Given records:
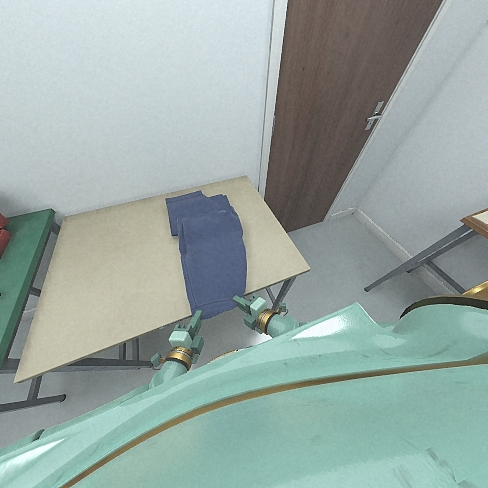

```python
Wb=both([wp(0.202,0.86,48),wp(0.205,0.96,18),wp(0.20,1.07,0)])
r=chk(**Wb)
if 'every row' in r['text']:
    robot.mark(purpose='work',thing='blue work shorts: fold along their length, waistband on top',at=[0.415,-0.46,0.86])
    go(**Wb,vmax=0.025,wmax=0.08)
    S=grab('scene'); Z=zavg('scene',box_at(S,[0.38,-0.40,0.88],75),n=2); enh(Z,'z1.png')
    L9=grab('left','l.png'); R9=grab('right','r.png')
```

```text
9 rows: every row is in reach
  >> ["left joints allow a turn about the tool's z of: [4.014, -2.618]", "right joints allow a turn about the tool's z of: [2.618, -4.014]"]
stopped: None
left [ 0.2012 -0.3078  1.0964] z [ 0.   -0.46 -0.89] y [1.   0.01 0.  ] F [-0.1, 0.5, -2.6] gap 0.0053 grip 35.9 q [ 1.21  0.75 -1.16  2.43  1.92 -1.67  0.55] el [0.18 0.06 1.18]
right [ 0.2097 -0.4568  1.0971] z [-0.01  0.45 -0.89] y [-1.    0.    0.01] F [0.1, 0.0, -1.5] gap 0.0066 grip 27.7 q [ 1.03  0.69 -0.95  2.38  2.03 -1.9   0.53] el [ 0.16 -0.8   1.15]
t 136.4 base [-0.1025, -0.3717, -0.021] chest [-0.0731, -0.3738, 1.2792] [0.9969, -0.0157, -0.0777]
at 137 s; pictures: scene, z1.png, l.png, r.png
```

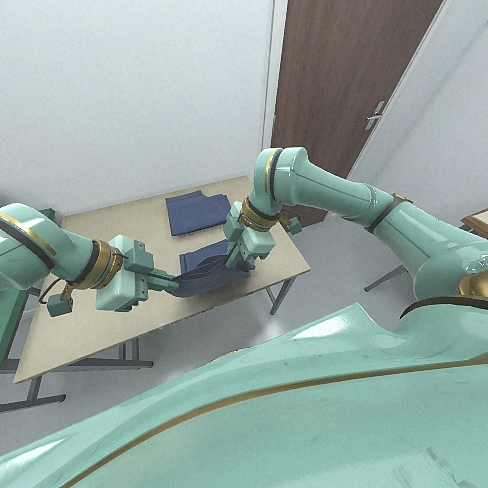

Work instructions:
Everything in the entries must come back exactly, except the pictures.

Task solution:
```python
Wb=both([wp(0.202,0.86,48),wp(0.205,0.96,18),wp(0.20,1.07,0)])
r=chk(**Wb)
if 'every row' in r['text']:
    robot.mark(purpose='work',thing='blue work shorts: fold along their length, waistband on top',at=[0.415,-0.46,0.86])
    go(**Wb,vmax=0.025,wmax=0.08)
    S=grab('scene'); Z=zavg('scene',box_at(S,[0.38,-0.40,0.88],75),n=2); enh(Z,'z1.png')
    L9=grab('left','l.png'); R9=grab('right','r.png')
```

```text
9 rows: every row is in reach
  >> ["left joints allow a turn about the tool's z of: [4.014, -2.618]", "right joints allow a turn about the tool's z of: [2.618, -4.014]"]
stopped: None
left [ 0.2012 -0.3078  1.0964] z [ 0.   -0.46 -0.89] y [1.   0.01 0.  ] F [-0.1, 0.5, -2.6] gap 0.0053 grip 35.9 q [ 1.21  0.75 -1.16  2.43  1.92 -1.67  0.55] el [0.18 0.06 1.18]
right [ 0.2097 -0.4568  1.0971] z [-0.01  0.45 -0.89] y [-1.    0.    0.01] F [0.1, 0.0, -1.5] gap 0.0066 grip 27.7 q [ 1.03  0.69 -0.95  2.38  2.03 -1.9   0.53] el [ 0.16 -0.8   1.15]
t 136.4 base [-0.1025, -0.3717, -0.021] chest [-0.0731, -0.3738, 1.2792] [0.9969, -0.0157, -0.0777]
at 137 s; pictures: scene, z1.png, l.png, r.png
```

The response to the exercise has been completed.